Luego de la violenta escaramuza Piñero-Groussac, la mayor parte de nuestros historiógrafos que trataron el tema o aludieron a la acción política del primer gobierno patrio, dieron su aprobación (explícita o implícita) a la validez intrínseca del discutido documento, atribuido a Mariano Moreno. Entre los mismos, pertenecientes a aquella generación del siglo pasado, destacanse Ernesto Quesada, José Maria Ramos Mejia y Juan Agustín Garcia.

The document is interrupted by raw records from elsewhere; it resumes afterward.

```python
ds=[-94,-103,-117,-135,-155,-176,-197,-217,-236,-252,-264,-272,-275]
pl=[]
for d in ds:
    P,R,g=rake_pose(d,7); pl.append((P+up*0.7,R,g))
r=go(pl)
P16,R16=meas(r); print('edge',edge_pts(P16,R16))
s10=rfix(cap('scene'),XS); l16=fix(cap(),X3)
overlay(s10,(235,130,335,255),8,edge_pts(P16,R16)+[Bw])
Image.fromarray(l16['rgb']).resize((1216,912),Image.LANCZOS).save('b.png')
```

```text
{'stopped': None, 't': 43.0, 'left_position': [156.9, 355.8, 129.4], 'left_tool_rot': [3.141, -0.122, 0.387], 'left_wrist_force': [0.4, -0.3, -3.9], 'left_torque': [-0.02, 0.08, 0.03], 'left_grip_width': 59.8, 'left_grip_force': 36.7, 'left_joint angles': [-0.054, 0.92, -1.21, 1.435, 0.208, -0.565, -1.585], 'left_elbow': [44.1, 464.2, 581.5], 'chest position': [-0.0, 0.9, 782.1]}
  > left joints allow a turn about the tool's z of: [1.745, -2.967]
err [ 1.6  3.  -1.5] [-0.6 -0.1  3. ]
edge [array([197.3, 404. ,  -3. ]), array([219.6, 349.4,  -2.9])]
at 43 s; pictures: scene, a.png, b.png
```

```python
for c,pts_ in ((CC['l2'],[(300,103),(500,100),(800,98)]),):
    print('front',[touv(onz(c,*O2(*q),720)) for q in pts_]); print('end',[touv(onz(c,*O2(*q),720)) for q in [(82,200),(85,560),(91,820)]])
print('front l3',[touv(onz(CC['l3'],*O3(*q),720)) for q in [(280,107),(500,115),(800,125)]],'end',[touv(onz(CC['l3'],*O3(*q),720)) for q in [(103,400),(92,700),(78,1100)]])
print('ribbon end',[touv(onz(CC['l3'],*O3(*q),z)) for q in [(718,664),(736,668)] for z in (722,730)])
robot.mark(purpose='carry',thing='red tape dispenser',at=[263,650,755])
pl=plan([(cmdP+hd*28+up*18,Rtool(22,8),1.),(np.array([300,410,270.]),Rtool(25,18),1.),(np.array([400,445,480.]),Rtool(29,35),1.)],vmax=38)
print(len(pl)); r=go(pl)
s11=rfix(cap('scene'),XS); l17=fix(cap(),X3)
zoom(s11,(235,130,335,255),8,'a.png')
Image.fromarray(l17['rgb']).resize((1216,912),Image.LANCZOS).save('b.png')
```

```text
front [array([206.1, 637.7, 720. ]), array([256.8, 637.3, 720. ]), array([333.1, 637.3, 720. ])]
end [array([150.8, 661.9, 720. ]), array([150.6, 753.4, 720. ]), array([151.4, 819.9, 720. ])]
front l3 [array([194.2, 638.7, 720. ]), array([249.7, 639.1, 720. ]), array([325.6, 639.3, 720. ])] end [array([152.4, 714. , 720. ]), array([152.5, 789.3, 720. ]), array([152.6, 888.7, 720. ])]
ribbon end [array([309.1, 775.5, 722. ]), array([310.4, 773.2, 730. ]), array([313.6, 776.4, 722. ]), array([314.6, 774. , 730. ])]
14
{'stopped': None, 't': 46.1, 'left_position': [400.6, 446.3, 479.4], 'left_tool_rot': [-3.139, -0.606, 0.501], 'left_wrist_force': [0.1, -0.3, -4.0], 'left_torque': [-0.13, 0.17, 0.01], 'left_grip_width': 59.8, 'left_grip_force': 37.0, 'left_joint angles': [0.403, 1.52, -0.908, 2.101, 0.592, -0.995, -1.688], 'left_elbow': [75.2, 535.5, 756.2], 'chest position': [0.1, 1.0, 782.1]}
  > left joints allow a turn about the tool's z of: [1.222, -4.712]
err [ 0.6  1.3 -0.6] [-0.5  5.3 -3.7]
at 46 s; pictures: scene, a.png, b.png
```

Ahora bien, los estudiosos argentinos de la historia pertenecientes al siglo XX (excepción hecha de Ricardo Levene y Vicente D. Sierra, ambos invocando parecidas razones formales), dan por sentada tácitamente la opinión sostenida desde el comienzo de la polémica trabada en 1896, por el Dr. Piñero (vgr., Emilio P. Corbiere, Emilio A. Coni, J. Cobos  Darac, Carlos Roberts, Alberto Ezcurra Medrano, José María Rosa, Mario Cesar Grass, etc.).

Entre los más apasionados y recientes defensores de esta tesis (o sea a favor de la autenticidad de fondo del documento impugnado) figura don Enrique de Gandia en el opúsculo Las ideas políticas de Mariano Moreno. Autenticidad del Plan que le es atribuido. Bs As 1946.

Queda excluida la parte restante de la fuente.